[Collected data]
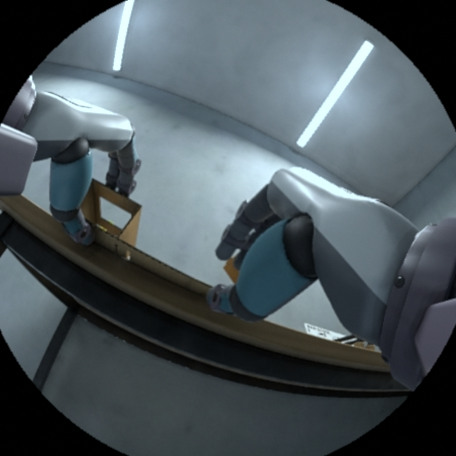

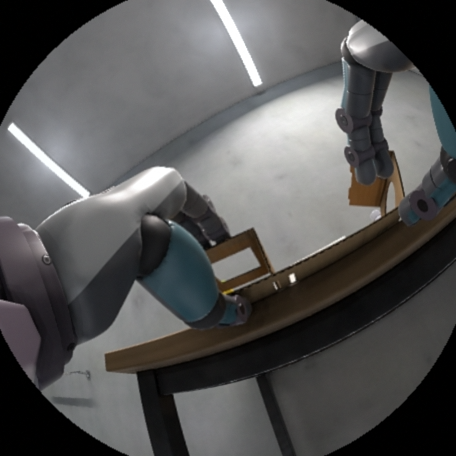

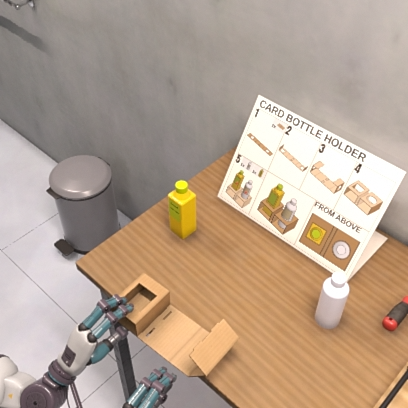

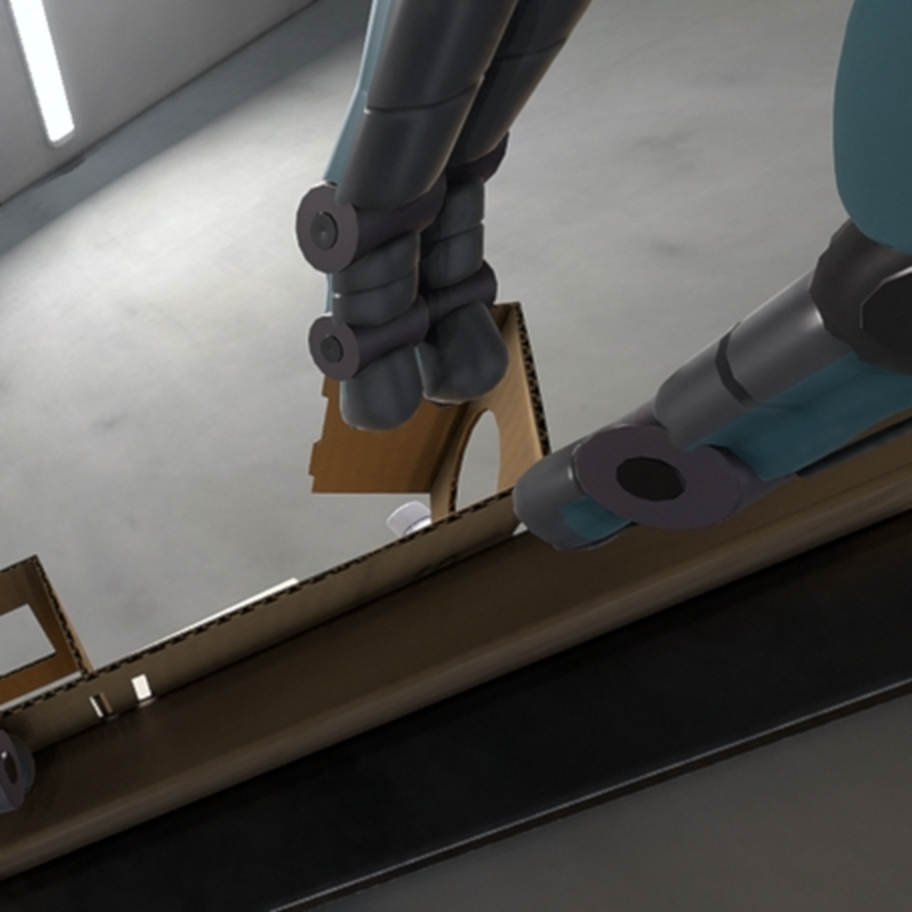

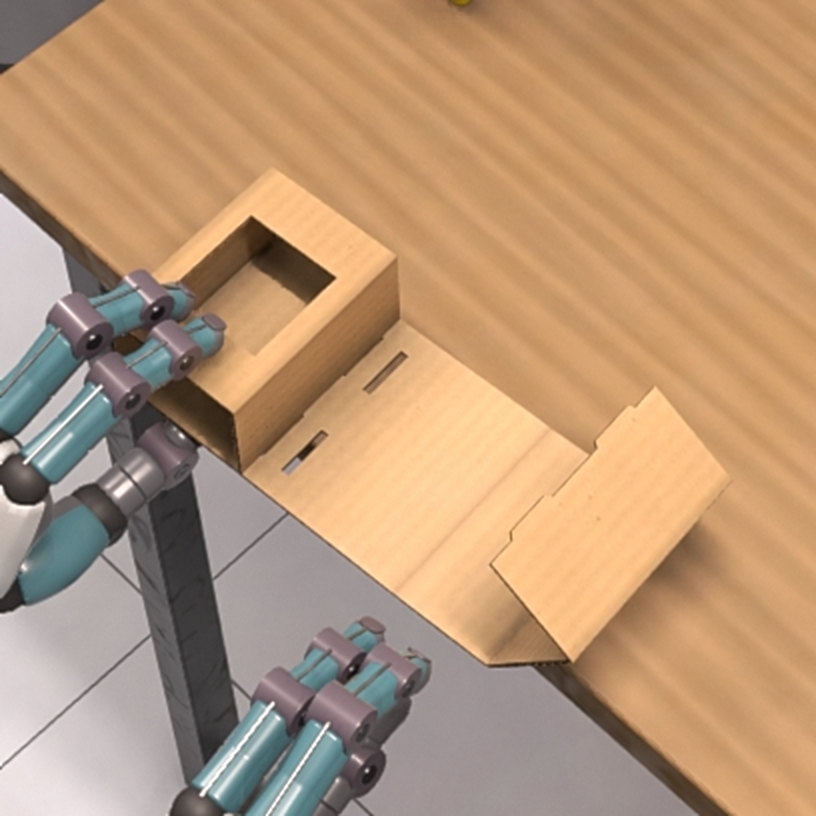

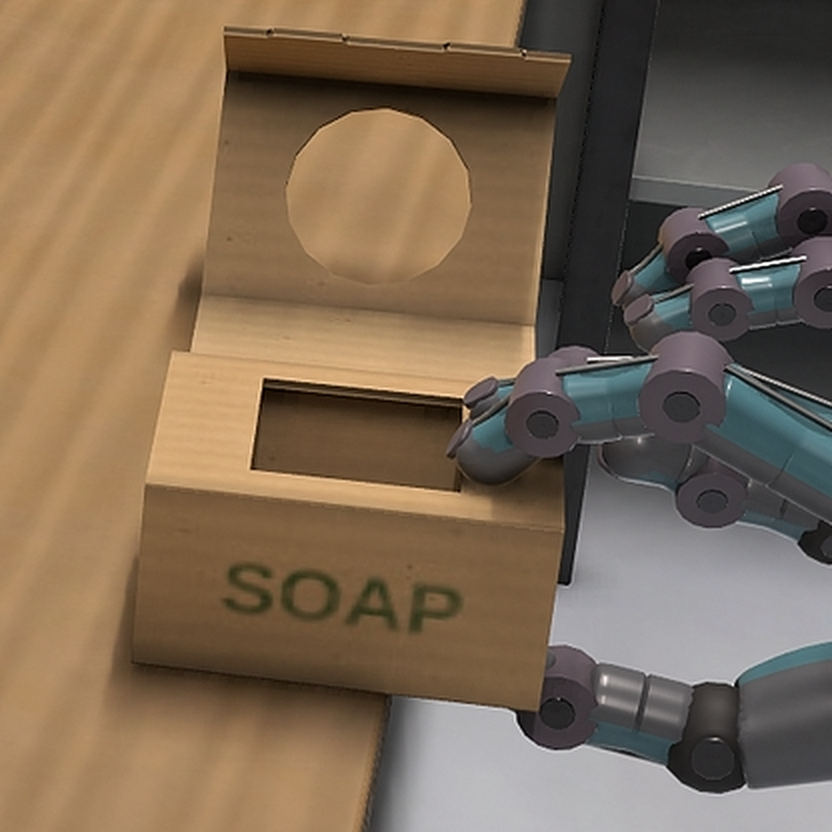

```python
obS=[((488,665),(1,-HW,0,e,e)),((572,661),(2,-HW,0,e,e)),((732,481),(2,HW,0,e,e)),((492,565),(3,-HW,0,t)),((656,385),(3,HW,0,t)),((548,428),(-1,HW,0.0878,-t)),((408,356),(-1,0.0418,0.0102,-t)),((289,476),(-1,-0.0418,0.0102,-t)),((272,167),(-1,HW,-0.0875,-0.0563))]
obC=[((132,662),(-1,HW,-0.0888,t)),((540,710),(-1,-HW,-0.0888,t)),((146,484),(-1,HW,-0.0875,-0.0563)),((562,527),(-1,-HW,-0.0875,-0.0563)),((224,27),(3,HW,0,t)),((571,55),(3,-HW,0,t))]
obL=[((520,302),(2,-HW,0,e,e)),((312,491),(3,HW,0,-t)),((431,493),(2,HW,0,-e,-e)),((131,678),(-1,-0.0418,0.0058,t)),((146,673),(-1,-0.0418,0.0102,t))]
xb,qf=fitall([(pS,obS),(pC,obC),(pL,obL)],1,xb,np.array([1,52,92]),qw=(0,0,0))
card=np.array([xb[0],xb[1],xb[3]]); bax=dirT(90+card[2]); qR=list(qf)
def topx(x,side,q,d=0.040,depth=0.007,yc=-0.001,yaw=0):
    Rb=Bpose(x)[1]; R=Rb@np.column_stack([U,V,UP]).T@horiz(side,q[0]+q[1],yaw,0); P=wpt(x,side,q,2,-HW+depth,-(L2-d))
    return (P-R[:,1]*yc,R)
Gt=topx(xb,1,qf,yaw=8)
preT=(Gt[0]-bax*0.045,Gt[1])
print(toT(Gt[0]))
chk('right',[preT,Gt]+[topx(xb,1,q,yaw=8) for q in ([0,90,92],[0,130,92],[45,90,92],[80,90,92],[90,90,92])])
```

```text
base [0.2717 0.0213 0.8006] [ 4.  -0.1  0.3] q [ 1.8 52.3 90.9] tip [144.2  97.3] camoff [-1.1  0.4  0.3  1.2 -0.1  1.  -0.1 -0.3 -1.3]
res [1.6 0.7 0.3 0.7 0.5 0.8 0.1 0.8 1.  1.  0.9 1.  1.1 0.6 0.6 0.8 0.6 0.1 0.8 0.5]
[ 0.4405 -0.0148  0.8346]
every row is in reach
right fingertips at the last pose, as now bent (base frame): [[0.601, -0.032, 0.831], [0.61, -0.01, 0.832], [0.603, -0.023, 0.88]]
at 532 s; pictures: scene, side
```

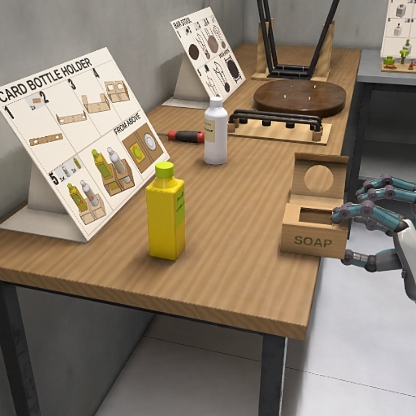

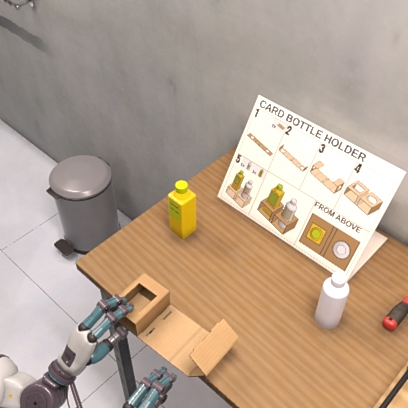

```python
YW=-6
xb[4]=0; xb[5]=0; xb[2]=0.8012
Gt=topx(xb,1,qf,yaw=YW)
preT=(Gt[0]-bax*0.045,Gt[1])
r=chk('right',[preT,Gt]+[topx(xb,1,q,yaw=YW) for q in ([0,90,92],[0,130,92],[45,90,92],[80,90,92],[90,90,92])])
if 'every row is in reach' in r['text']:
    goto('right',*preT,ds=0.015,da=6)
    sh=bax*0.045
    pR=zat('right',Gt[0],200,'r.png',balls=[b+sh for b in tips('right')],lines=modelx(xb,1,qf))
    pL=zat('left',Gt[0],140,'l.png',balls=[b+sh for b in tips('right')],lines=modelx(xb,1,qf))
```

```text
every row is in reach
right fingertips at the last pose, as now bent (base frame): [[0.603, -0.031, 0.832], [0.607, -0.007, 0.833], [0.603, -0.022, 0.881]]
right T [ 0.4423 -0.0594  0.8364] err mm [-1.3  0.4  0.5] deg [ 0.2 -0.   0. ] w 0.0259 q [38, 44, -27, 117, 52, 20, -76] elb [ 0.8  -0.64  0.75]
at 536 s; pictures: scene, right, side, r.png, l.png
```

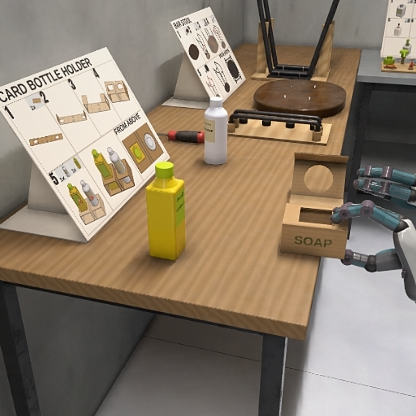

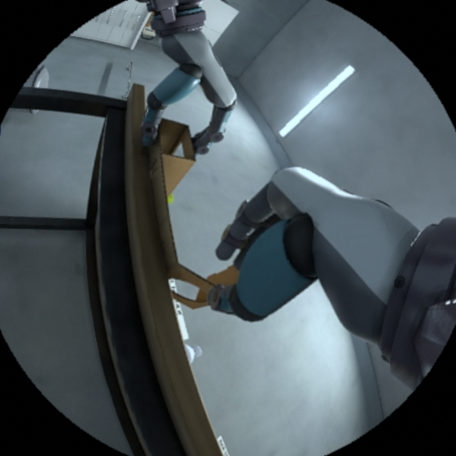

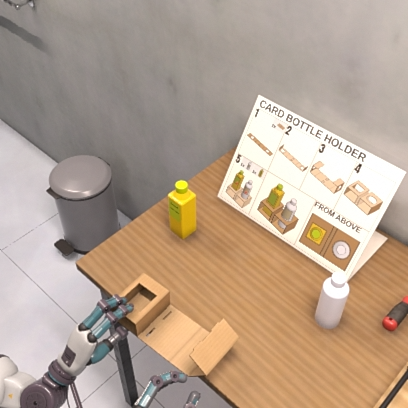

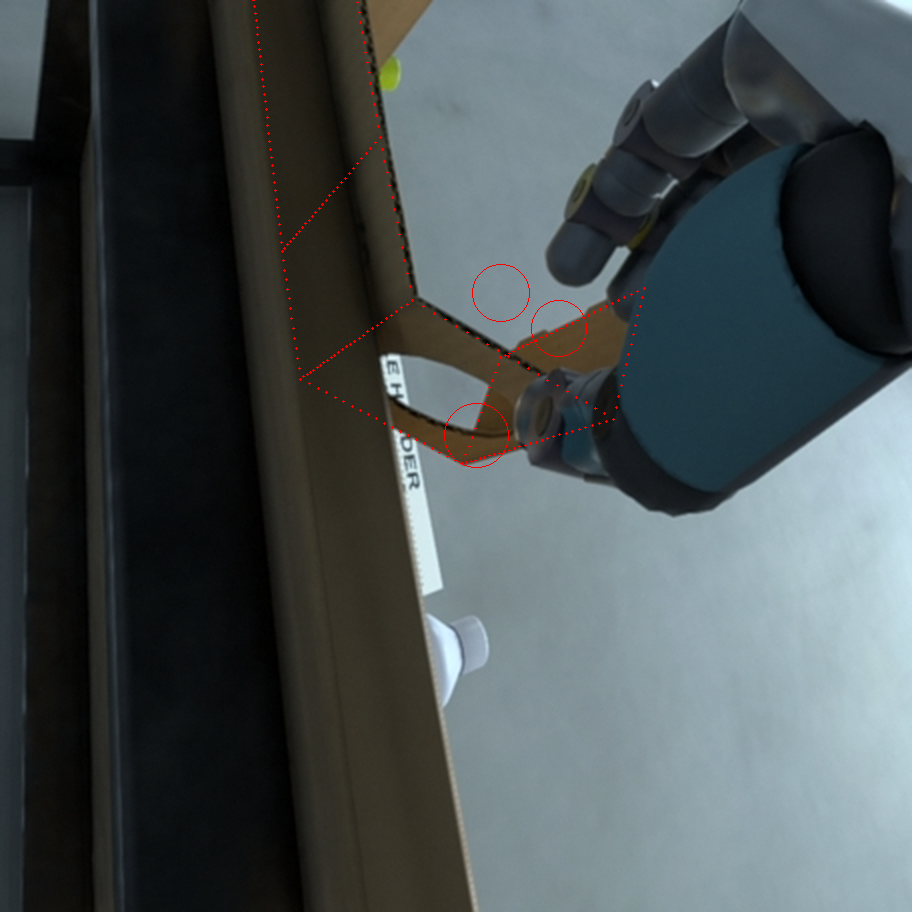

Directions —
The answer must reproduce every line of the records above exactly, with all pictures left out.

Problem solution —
```python
obS=[((488,665),(1,-HW,0,e,e)),((572,661),(2,-HW,0,e,e)),((732,481),(2,HW,0,e,e)),((492,565),(3,-HW,0,t)),((656,385),(3,HW,0,t)),((548,428),(-1,HW,0.0878,-t)),((408,356),(-1,0.0418,0.0102,-t)),((289,476),(-1,-0.0418,0.0102,-t)),((272,167),(-1,HW,-0.0875,-0.0563))]
obC=[((132,662),(-1,HW,-0.0888,t)),((540,710),(-1,-HW,-0.0888,t)),((146,484),(-1,HW,-0.0875,-0.0563)),((562,527),(-1,-HW,-0.0875,-0.0563)),((224,27),(3,HW,0,t)),((571,55),(3,-HW,0,t))]
obL=[((520,302),(2,-HW,0,e,e)),((312,491),(3,HW,0,-t)),((431,493),(2,HW,0,-e,-e)),((131,678),(-1,-0.0418,0.0058,t)),((146,673),(-1,-0.0418,0.0102,t))]
xb,qf=fitall([(pS,obS),(pC,obC),(pL,obL)],1,xb,np.array([1,52,92]),qw=(0,0,0))
card=np.array([xb[0],xb[1],xb[3]]); bax=dirT(90+card[2]); qR=list(qf)
def topx(x,side,q,d=0.040,depth=0.007,yc=-0.001,yaw=0):
    Rb=Bpose(x)[1]; R=Rb@np.column_stack([U,V,UP]).T@horiz(side,q[0]+q[1],yaw,0); P=wpt(x,side,q,2,-HW+depth,-(L2-d))
    return (P-R[:,1]*yc,R)
Gt=topx(xb,1,qf,yaw=8)
preT=(Gt[0]-bax*0.045,Gt[1])
print(toT(Gt[0]))
chk('right',[preT,Gt]+[topx(xb,1,q,yaw=8) for q in ([0,90,92],[0,130,92],[45,90,92],[80,90,92],[90,90,92])])
```

```text
base [0.2717 0.0213 0.8006] [ 4.  -0.1  0.3] q [ 1.8 52.3 90.9] tip [144.2  97.3] camoff [-1.1  0.4  0.3  1.2 -0.1  1.  -0.1 -0.3 -1.3]
res [1.6 0.7 0.3 0.7 0.5 0.8 0.1 0.8 1.  1.  0.9 1.  1.1 0.6 0.6 0.8 0.6 0.1 0.8 0.5]
[ 0.4405 -0.0148  0.8346]
every row is in reach
right fingertips at the last pose, as now bent (base frame): [[0.601, -0.032, 0.831], [0.61, -0.01, 0.832], [0.603, -0.023, 0.88]]
at 532 s; pictures: scene, side
```



```python
YW=-6
xb[4]=0; xb[5]=0; xb[2]=0.8012
Gt=topx(xb,1,qf,yaw=YW)
preT=(Gt[0]-bax*0.045,Gt[1])
r=chk('right',[preT,Gt]+[topx(xb,1,q,yaw=YW) for q in ([0,90,92],[0,130,92],[45,90,92],[80,90,92],[90,90,92])])
if 'every row is in reach' in r['text']:
    goto('right',*preT,ds=0.015,da=6)
    sh=bax*0.045
    pR=zat('right',Gt[0],200,'r.png',balls=[b+sh for b in tips('right')],lines=modelx(xb,1,qf))
    pL=zat('left',Gt[0],140,'l.png',balls=[b+sh for b in tips('right')],lines=modelx(xb,1,qf))
```

```text
every row is in reach
right fingertips at the last pose, as now bent (base frame): [[0.603, -0.031, 0.832], [0.607, -0.007, 0.833], [0.603, -0.022, 0.881]]
right T [ 0.4423 -0.0594  0.8364] err mm [-1.3  0.4  0.5] deg [ 0.2 -0.   0. ] w 0.0259 q [38, 44, -27, 117, 52, 20, -76] elb [ 0.8  -0.64  0.75]
at 536 s; pictures: scene, right, side, r.png, l.png
```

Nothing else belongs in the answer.